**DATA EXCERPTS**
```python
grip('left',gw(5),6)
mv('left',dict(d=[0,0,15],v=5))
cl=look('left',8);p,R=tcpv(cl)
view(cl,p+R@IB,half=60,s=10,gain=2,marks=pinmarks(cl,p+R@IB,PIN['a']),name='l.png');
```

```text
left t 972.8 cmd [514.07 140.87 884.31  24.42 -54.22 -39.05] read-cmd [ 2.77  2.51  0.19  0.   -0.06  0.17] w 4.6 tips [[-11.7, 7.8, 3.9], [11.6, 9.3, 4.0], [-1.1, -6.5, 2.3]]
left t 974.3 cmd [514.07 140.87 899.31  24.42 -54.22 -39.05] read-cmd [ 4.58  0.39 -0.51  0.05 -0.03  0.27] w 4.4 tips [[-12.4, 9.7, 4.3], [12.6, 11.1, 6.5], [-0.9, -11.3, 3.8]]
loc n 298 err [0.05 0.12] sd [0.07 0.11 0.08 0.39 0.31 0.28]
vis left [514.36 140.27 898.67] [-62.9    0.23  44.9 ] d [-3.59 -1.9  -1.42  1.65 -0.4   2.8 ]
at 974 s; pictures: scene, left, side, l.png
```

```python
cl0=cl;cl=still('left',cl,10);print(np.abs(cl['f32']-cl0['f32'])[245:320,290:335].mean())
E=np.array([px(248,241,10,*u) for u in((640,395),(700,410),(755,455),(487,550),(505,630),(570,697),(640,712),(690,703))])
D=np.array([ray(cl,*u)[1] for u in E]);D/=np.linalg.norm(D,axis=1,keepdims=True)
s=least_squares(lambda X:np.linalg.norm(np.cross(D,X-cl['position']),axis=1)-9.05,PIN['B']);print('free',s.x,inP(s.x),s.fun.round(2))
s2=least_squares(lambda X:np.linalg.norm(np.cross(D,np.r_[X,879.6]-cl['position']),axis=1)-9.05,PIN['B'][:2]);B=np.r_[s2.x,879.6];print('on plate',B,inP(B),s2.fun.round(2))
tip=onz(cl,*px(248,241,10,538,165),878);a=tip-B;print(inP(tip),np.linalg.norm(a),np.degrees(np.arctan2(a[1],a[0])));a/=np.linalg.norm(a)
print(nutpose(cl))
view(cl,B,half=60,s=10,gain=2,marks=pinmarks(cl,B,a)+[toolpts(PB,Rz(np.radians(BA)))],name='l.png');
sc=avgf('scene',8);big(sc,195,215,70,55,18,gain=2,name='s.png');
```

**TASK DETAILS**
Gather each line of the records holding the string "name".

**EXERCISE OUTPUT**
view(cl,p+R@IB,half=60,s=10,gain=2,marks=pinmarks(cl,p+R@IB,PIN['a']),name='l.png');
view(cl,B,half=60,s=10,gain=2,marks=pinmarks(cl,B,a)+[toolpts(PB,Rz(np.radians(BA)))],name='l.png');
sc=avgf('scene',8);big(sc,195,215,70,55,18,gain=2,name='s.png');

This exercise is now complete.